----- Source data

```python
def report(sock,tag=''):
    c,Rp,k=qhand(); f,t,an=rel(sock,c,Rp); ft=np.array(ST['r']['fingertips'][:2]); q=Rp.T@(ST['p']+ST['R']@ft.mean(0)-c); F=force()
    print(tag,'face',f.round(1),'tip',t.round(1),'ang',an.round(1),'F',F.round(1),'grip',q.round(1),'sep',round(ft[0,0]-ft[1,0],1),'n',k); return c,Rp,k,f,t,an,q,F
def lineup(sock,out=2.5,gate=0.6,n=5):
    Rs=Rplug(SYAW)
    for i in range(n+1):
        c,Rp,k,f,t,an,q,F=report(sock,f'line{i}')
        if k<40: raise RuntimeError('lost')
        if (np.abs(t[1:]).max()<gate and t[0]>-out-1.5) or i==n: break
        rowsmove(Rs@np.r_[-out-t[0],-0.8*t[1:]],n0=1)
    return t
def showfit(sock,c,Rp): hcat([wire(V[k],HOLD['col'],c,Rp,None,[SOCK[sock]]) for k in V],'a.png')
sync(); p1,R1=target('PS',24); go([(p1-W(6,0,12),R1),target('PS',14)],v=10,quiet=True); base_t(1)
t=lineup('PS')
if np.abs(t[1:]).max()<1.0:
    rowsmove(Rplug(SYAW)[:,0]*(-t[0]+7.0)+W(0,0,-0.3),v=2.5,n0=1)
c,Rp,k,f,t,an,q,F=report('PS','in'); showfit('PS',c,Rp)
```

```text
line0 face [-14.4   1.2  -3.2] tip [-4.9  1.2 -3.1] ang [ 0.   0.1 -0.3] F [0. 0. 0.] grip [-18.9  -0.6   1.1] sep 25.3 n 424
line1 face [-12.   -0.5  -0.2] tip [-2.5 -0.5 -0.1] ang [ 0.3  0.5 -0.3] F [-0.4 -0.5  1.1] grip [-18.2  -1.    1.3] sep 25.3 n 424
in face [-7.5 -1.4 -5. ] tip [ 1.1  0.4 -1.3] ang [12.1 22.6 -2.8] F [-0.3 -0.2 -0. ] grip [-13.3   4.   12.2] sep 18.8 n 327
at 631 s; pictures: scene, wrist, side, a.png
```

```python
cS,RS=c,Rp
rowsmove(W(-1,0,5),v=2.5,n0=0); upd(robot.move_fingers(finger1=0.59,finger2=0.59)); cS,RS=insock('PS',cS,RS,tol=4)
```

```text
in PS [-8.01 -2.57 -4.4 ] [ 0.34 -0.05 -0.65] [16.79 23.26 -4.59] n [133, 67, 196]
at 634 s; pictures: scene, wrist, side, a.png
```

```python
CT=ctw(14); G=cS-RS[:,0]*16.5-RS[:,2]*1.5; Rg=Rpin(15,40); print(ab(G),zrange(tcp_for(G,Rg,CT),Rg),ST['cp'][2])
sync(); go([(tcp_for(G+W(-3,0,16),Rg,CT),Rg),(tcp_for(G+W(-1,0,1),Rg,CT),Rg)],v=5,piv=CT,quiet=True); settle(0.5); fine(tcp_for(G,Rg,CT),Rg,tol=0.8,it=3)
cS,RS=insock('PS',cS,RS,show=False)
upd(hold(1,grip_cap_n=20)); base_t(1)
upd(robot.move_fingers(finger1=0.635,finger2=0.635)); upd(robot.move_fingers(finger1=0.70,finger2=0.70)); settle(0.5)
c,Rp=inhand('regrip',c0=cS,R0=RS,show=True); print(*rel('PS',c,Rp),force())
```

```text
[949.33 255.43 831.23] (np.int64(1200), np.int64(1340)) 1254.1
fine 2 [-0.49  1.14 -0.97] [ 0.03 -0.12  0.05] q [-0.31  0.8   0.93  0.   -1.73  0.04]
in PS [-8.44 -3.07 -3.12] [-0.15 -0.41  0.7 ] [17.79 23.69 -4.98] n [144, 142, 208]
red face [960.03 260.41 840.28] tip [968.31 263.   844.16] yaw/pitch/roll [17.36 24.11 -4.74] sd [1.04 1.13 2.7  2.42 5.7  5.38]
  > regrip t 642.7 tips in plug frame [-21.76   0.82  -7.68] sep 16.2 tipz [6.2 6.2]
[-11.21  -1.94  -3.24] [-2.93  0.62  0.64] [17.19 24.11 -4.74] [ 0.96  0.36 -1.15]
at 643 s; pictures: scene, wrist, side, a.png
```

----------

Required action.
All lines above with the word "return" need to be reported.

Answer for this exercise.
    print(tag,'face',f.round(1),'tip',t.round(1),'ang',an.round(1),'F',F.round(1),'grip',q.round(1),'sep',round(ft[0,0]-ft[1,0],1),'n',k); return c,Rp,k,f,t,an,q,F
    return t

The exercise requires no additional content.